Мне, разумеется, после стометровки в холодной воде было стать ни привыкать. Хоть меня уже и растерли спиртом, и бренди напоили, и в сауне я свое отсидел. Униформисты отработанно точно станки заворачивали керамическую дичь в полимерную упаковку с пупырышками и передавали другим униформистам,
Другие шпиговали птицами стальные ящики с каким-то сыпучим прозрачным наполнителем. Верее всего, это был колотый лед. Птицы Дарьи Шагаловой заползали в холодильник из ниши соседнего помещения по резиновой конвейерной полосе. Уже закрытые и готовые к отгрузке ящики штабелями стояли вдоль стены. Я не считал их. Какой смысл?
- Ртуть вещество токсичное, - заметил я Князю.
- Красный Меркурий, - поправил меня Борис Александрович. - Много токсичнее ртути.
- Насколько?
- Как 10 в 12 степени. Пока спит.
- А когда проснется?
- Тебя точное время интересует?
- Меня примерный результат интересует.
- Цепная реакция. Трудно предсказать. От многих факторов зависит. От розы ветров, от плотности населения, от ландшафта. Но я рассчитываю на хорошие показатели.
- Химическая?
- Что?
- Цепная реакция химическая или ядерная?
- Обе.
- Как мило. Ты хочешь все население угробить?

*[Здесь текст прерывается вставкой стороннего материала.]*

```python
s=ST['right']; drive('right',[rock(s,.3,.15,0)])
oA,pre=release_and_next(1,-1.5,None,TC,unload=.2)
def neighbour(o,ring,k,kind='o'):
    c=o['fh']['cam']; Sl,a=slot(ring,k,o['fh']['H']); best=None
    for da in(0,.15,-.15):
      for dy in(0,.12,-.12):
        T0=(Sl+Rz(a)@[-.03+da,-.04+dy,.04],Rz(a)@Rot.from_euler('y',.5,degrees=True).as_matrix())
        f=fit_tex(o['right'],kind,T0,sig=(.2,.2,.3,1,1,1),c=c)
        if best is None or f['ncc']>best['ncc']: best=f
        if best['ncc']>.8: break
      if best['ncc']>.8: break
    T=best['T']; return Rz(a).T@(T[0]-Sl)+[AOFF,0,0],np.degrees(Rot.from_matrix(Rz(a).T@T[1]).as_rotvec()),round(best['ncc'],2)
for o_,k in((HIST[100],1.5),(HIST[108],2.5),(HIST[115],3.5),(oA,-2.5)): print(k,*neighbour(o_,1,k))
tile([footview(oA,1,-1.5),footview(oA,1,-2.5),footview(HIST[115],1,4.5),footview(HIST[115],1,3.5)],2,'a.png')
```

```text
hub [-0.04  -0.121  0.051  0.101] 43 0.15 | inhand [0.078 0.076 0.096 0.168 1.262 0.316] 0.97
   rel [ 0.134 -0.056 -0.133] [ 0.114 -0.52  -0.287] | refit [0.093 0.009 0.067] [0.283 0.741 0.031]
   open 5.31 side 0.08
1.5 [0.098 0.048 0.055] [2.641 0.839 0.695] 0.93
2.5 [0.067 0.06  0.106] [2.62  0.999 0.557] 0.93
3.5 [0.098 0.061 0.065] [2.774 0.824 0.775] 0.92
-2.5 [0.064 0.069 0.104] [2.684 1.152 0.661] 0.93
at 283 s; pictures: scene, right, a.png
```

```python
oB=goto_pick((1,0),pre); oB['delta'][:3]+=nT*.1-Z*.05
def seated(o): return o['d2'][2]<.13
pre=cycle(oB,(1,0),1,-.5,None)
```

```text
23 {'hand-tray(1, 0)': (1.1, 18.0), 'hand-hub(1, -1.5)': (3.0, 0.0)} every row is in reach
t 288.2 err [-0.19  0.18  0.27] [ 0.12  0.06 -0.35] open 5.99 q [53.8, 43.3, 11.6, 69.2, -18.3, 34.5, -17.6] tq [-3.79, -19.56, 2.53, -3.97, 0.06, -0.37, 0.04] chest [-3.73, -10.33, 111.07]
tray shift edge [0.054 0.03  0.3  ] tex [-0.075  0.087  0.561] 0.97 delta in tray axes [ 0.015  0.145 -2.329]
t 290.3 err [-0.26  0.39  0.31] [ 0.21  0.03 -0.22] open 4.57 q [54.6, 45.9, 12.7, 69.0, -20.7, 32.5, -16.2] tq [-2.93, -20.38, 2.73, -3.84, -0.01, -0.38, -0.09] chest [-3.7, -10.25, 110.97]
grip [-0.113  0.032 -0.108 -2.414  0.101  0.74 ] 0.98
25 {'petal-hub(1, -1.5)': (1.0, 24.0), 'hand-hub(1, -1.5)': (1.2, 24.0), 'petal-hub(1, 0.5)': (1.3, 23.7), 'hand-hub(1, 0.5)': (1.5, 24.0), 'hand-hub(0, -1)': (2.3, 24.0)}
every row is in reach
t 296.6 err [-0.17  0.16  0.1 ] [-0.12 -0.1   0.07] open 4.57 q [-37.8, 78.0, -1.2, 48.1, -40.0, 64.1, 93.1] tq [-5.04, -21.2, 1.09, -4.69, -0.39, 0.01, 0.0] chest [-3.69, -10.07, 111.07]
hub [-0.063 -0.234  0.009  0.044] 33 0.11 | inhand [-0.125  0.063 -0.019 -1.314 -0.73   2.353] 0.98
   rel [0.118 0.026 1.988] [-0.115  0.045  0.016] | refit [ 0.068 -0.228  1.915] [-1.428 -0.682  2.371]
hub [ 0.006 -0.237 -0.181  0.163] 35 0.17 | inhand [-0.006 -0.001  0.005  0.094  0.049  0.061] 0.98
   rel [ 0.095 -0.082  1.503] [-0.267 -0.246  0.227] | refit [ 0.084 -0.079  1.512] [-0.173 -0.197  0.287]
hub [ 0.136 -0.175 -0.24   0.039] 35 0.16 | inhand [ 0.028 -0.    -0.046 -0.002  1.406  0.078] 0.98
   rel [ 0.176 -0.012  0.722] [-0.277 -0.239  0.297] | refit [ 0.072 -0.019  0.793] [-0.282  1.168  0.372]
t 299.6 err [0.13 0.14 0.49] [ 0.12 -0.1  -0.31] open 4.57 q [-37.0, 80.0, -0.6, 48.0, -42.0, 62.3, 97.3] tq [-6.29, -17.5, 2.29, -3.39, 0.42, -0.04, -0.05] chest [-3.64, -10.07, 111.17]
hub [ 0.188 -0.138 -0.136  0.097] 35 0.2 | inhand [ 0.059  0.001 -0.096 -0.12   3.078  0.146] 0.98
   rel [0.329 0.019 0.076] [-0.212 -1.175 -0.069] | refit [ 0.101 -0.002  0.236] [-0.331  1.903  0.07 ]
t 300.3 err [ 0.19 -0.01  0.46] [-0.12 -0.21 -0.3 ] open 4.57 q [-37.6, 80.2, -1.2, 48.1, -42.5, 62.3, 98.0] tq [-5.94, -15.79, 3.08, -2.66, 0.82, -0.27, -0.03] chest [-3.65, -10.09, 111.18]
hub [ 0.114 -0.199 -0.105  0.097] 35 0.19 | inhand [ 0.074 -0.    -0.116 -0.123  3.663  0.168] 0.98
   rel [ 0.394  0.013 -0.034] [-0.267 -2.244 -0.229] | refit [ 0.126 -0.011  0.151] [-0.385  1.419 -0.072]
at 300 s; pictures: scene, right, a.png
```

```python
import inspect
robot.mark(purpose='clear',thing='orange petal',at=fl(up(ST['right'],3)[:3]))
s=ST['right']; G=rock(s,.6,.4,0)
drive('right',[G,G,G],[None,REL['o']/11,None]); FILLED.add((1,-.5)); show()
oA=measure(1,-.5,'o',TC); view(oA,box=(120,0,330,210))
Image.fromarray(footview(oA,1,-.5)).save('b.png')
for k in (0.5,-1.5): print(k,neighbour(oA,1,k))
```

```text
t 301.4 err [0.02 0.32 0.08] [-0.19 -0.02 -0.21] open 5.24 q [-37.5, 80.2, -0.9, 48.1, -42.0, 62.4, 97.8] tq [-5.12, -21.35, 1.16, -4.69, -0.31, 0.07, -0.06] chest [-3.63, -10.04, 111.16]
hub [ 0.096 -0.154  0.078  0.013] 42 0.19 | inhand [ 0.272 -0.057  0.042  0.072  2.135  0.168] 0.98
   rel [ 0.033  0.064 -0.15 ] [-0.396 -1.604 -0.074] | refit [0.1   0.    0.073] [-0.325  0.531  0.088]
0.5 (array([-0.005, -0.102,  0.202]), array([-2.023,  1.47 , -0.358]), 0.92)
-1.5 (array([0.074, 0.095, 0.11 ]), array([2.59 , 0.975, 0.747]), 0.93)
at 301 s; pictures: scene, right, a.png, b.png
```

- Только давай без сантиментов. Кое-кто выживет. Но бабы рожать перестанут. Обещаю. Да ты и сам убедился.
- А если кто из погрузчиков споткнется, и птичку выронит? Керамика тара хрупкая. Или, допустим, в процессе транспортировки воздушная какая-нибудь яма? Твое сверхтяжелое ртутное вещество легко пробьет у какого-нибудь пересмешника брюхо. Обидно станет.
- Не станет, умница, - Князь глянул на термометр, один только украшавший матовую стену холодильника рядом с площадкой. - Все схвачено. Чистяков у меня гений. Заварил особый металлокерамический состав. Прочная муть. И сверхпроводник заодно. Каждая тварь тонким слоем равномерно покрыта.
- Это еще зачем?
- Двух тараканов убили. Про эффект Мейсона слышал?
- Еще бы. Радиоточку включу с утра, а там уже про эффект Мейсона травят.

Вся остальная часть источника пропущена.